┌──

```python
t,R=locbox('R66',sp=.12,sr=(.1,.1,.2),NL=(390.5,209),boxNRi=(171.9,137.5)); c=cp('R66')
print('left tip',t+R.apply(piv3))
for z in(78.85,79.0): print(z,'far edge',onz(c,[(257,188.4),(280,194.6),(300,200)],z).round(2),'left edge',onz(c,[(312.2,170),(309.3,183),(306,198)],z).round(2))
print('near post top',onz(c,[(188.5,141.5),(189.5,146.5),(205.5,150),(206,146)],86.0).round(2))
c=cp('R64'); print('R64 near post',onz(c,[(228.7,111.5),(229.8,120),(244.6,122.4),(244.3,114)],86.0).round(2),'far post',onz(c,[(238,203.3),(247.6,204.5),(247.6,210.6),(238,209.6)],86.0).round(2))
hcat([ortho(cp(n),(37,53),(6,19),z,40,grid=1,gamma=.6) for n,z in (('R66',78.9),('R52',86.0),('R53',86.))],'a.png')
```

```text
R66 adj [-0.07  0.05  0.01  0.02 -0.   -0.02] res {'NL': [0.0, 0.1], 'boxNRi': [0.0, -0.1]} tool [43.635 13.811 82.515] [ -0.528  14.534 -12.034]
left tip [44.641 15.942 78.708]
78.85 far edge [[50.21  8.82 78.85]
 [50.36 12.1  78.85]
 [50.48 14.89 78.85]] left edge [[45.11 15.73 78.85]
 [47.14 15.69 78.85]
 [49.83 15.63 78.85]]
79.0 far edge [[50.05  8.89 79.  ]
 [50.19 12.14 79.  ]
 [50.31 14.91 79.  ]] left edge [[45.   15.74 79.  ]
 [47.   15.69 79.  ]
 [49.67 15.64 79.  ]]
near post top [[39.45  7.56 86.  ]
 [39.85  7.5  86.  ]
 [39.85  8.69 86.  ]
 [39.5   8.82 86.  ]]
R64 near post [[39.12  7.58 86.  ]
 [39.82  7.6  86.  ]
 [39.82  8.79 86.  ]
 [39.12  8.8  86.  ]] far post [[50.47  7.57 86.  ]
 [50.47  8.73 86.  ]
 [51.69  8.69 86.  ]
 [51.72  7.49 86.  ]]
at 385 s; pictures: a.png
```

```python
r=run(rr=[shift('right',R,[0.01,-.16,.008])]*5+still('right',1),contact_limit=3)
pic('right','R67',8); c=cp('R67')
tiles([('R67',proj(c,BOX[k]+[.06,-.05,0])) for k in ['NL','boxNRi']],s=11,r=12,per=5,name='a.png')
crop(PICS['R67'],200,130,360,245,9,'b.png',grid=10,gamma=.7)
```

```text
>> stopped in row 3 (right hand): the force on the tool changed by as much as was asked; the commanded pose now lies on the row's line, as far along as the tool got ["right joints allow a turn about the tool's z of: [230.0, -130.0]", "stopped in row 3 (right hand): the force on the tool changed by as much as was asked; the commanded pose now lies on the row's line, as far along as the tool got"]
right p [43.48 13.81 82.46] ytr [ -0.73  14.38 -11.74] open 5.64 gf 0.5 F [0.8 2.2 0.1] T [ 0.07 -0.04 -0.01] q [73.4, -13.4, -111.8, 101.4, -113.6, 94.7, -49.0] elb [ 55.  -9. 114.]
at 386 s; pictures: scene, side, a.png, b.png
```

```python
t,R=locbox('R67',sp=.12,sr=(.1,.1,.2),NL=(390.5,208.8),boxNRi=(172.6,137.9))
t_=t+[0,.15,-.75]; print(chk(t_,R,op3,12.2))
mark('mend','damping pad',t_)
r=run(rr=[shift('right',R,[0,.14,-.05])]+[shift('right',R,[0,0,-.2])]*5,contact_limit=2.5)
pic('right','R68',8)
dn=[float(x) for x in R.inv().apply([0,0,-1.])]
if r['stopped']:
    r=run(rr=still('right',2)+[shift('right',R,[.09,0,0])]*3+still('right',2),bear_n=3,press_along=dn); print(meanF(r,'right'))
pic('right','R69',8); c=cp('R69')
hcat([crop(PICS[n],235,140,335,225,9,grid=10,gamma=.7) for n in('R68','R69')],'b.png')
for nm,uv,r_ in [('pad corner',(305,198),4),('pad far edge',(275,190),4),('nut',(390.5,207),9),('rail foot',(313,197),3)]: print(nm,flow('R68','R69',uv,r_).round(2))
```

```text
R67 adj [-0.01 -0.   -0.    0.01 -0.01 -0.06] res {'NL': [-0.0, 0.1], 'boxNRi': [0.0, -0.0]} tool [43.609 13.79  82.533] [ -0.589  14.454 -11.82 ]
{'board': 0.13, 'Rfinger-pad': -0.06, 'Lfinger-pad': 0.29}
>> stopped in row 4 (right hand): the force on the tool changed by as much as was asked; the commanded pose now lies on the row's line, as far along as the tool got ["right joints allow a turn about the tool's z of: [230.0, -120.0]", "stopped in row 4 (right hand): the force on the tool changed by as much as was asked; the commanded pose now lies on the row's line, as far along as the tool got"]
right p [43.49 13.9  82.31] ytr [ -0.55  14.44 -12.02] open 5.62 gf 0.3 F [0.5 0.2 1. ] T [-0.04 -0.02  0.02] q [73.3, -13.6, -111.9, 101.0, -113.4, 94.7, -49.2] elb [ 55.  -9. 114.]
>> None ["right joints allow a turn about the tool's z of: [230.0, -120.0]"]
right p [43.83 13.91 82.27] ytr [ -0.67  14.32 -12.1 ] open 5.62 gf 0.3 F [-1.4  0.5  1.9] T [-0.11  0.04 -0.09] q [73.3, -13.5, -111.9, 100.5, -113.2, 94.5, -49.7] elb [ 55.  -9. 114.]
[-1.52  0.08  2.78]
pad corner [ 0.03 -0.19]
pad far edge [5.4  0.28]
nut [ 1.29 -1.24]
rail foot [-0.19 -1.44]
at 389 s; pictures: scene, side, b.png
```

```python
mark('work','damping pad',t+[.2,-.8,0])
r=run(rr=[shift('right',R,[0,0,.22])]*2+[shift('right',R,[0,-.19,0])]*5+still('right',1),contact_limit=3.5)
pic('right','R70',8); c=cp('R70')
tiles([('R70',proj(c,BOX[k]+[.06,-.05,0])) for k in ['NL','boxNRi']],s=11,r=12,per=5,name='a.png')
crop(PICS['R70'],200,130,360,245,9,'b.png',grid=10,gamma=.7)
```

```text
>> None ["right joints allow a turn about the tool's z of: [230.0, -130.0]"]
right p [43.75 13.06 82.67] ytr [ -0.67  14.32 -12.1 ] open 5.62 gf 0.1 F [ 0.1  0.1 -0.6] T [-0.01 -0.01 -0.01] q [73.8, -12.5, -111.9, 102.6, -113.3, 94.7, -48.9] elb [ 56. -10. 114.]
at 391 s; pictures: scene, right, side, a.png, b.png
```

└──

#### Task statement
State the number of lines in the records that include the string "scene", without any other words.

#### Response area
3